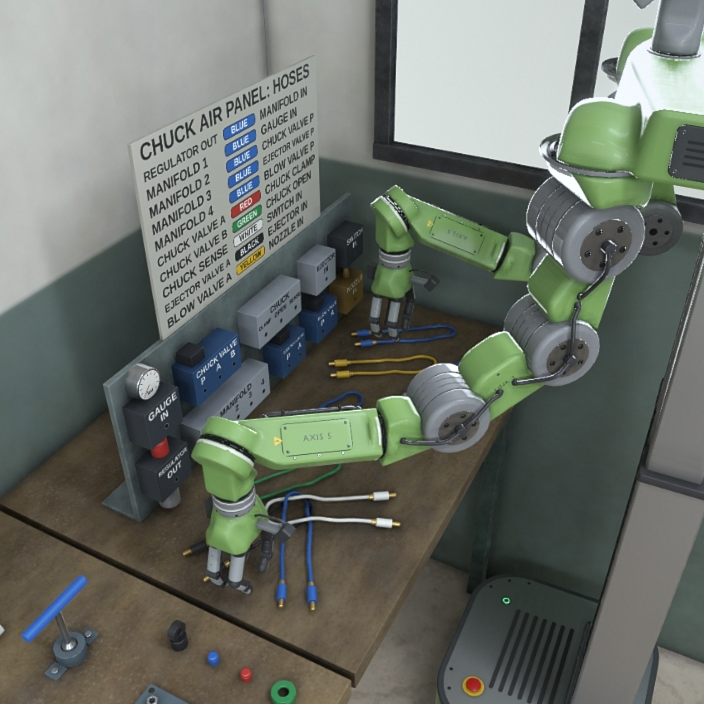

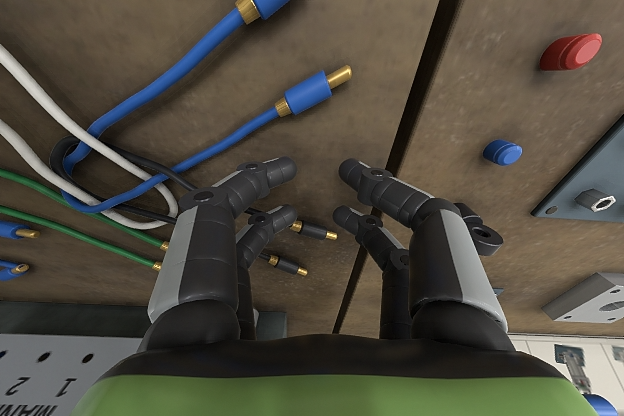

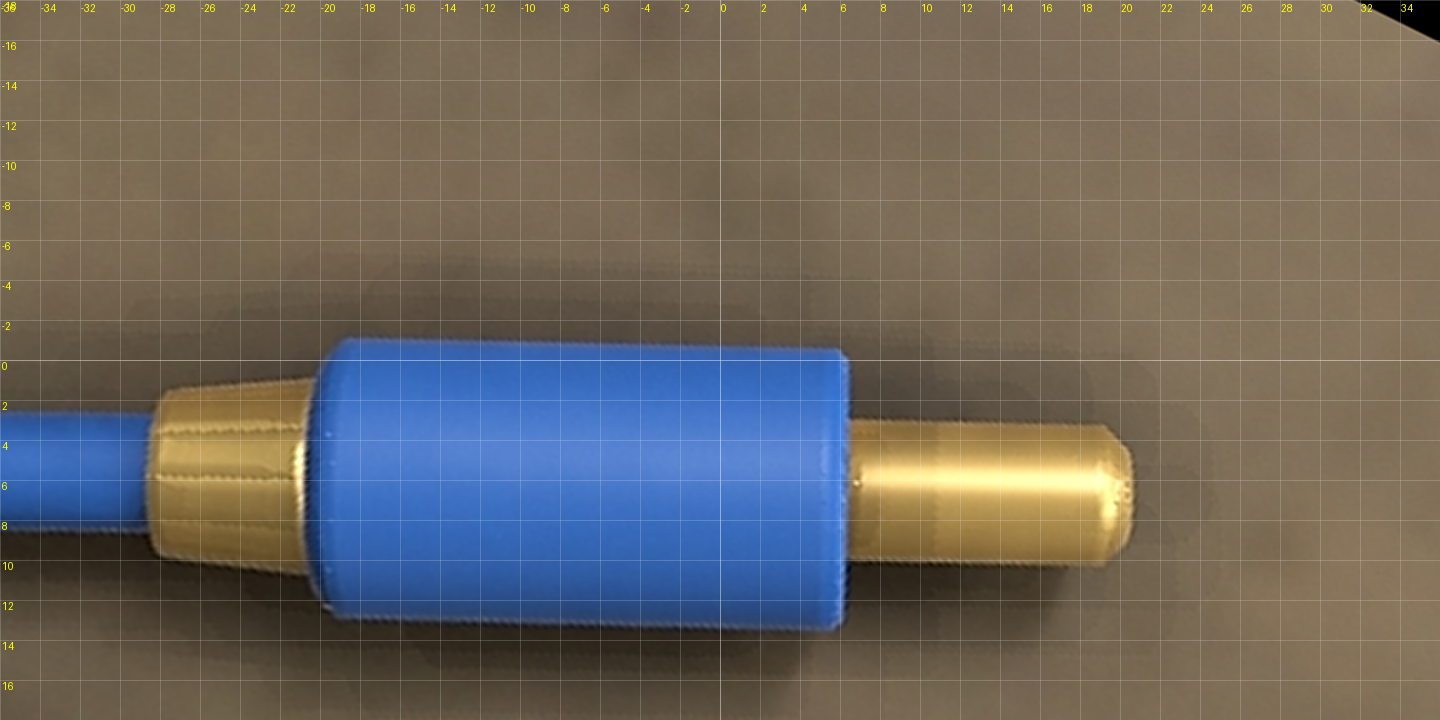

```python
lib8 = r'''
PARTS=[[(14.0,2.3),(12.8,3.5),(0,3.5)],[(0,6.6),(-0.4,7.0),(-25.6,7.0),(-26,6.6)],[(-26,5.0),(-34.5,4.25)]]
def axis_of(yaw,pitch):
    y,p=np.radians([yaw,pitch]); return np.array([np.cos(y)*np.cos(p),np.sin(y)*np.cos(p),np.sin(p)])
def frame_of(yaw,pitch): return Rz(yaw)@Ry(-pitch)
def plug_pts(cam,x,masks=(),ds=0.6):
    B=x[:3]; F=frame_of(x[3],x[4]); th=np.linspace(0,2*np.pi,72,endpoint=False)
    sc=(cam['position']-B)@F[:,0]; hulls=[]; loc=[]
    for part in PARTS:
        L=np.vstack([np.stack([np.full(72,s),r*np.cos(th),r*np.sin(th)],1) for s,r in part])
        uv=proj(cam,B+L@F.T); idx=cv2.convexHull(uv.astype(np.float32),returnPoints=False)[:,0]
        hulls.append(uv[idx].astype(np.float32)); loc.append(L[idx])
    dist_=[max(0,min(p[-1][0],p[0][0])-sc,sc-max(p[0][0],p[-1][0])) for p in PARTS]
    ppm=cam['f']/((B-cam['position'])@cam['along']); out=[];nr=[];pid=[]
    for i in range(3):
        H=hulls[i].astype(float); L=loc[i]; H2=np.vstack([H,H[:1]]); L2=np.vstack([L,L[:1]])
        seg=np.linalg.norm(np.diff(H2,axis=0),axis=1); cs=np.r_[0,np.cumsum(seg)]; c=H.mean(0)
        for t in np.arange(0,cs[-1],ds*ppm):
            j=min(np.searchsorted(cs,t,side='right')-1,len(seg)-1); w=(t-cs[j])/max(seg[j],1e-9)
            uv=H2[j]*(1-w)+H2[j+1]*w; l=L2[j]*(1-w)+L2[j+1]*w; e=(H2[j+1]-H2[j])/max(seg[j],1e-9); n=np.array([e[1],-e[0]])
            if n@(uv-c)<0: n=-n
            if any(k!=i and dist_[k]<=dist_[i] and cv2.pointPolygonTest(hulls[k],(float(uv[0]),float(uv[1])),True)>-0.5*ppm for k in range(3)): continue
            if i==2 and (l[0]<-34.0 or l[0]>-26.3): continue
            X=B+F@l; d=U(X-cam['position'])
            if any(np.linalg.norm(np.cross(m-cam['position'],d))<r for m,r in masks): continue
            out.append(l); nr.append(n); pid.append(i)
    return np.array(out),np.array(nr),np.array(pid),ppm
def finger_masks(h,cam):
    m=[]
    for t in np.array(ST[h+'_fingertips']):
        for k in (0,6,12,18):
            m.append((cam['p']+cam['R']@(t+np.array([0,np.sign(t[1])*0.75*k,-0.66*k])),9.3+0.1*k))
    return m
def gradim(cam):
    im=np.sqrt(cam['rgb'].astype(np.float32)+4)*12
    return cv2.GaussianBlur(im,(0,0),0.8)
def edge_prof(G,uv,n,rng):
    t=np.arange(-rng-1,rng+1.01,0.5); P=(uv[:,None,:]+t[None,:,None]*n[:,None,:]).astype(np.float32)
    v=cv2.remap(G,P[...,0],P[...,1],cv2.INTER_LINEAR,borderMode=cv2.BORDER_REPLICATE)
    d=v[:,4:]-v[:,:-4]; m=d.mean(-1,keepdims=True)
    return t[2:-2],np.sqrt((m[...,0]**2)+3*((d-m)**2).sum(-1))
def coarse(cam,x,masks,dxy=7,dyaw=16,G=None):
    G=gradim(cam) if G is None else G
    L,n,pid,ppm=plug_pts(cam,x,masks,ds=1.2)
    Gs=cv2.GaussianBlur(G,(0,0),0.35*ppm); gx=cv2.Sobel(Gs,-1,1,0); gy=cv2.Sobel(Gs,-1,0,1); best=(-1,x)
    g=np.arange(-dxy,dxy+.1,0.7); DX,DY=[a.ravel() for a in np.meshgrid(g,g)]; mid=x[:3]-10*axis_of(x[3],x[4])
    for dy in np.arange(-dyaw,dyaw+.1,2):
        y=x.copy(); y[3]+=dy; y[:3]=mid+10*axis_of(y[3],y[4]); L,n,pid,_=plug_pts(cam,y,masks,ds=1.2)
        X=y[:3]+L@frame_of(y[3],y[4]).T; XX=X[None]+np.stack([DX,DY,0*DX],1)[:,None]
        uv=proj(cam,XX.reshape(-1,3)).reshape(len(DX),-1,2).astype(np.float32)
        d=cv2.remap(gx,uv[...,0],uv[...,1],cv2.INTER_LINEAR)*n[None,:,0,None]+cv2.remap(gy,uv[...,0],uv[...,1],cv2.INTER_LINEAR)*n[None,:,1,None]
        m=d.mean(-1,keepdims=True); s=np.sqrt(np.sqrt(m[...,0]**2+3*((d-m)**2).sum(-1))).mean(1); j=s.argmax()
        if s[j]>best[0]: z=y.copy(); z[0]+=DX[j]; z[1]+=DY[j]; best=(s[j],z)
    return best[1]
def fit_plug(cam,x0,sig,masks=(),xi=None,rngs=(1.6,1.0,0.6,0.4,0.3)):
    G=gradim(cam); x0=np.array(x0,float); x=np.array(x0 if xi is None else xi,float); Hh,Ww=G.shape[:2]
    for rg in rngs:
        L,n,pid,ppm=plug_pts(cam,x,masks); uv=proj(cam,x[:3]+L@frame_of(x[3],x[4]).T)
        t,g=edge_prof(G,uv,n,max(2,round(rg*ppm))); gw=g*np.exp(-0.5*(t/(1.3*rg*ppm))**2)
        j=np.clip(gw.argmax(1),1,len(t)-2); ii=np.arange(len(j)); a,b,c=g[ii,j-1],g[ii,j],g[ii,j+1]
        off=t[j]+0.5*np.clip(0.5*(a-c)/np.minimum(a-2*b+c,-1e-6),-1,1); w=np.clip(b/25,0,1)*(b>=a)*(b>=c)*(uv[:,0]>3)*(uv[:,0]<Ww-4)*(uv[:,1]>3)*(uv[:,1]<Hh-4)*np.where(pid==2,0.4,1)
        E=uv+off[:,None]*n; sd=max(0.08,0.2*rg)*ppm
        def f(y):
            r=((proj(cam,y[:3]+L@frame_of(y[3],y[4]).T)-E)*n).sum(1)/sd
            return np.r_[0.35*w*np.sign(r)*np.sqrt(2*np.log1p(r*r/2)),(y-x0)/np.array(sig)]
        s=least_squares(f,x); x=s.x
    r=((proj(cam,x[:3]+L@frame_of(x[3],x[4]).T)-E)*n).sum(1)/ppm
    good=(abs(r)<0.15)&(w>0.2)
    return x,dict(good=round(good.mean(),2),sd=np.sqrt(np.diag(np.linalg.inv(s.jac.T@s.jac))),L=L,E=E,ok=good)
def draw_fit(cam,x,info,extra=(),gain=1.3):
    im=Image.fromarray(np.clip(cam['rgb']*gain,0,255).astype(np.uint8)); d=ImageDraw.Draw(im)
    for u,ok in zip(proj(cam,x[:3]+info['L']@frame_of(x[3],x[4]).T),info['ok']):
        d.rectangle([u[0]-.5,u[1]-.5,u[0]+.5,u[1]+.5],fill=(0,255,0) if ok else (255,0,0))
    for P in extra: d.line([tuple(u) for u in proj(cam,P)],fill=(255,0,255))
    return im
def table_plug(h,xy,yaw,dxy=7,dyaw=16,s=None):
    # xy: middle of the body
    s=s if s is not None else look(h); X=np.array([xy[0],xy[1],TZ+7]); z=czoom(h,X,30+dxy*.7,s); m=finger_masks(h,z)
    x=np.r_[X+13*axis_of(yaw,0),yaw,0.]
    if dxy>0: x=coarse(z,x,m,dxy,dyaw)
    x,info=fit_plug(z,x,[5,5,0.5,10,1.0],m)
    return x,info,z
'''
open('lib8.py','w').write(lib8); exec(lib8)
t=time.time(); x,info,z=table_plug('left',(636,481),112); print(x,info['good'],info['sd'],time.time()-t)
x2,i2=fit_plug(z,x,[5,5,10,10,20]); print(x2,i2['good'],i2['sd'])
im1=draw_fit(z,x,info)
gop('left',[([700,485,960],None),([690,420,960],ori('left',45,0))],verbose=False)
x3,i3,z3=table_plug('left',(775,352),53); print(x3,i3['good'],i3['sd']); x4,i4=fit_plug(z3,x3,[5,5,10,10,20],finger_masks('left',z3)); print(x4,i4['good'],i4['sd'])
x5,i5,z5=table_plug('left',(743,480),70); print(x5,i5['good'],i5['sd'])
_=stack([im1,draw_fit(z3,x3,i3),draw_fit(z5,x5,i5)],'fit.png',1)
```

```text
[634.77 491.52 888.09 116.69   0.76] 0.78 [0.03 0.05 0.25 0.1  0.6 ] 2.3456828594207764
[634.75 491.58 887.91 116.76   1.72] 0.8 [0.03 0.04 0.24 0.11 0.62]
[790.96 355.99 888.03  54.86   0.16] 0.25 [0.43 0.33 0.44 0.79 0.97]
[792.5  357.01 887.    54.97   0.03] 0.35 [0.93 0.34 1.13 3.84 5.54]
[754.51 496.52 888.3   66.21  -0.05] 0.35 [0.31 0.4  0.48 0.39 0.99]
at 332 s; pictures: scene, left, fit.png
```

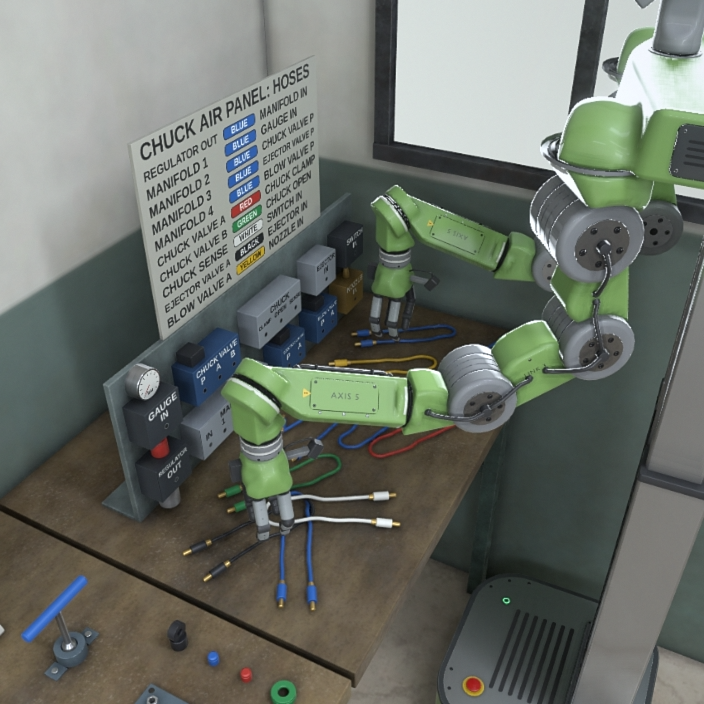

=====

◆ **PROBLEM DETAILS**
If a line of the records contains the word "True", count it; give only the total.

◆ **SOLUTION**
3